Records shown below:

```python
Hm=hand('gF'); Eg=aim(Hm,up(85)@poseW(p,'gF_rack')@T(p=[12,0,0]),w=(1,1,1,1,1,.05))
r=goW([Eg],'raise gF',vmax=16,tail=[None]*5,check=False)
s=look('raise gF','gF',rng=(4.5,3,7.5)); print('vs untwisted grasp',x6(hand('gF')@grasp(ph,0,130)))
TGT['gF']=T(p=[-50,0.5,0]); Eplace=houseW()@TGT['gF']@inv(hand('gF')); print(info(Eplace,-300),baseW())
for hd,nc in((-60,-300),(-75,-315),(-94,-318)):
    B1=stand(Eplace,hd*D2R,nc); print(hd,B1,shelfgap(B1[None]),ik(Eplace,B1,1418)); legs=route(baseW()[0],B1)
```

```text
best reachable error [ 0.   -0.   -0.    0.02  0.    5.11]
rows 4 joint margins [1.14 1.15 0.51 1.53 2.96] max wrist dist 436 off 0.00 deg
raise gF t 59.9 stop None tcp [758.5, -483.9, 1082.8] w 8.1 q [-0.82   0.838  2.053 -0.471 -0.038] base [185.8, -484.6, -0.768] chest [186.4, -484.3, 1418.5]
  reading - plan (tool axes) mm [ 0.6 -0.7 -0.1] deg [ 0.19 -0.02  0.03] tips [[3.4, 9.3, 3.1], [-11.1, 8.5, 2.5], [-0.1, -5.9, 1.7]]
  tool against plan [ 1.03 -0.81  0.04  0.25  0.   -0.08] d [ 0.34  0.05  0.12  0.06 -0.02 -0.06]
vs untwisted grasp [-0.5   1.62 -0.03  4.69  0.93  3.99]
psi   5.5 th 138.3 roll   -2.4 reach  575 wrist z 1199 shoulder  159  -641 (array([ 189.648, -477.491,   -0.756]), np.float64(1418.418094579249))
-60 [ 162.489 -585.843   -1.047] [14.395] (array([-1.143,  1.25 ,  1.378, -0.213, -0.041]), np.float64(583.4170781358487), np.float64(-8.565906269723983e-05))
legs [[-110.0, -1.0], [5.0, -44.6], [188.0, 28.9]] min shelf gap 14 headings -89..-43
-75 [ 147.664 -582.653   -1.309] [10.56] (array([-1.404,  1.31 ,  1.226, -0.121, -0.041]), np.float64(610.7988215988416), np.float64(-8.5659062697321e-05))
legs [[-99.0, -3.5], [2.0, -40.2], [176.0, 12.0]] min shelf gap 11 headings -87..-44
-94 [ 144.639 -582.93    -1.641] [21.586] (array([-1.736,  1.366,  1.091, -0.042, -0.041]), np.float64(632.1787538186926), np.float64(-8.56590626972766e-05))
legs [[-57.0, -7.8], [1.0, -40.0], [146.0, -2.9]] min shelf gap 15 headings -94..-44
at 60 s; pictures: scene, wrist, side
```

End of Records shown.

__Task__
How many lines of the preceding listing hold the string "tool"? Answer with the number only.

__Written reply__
2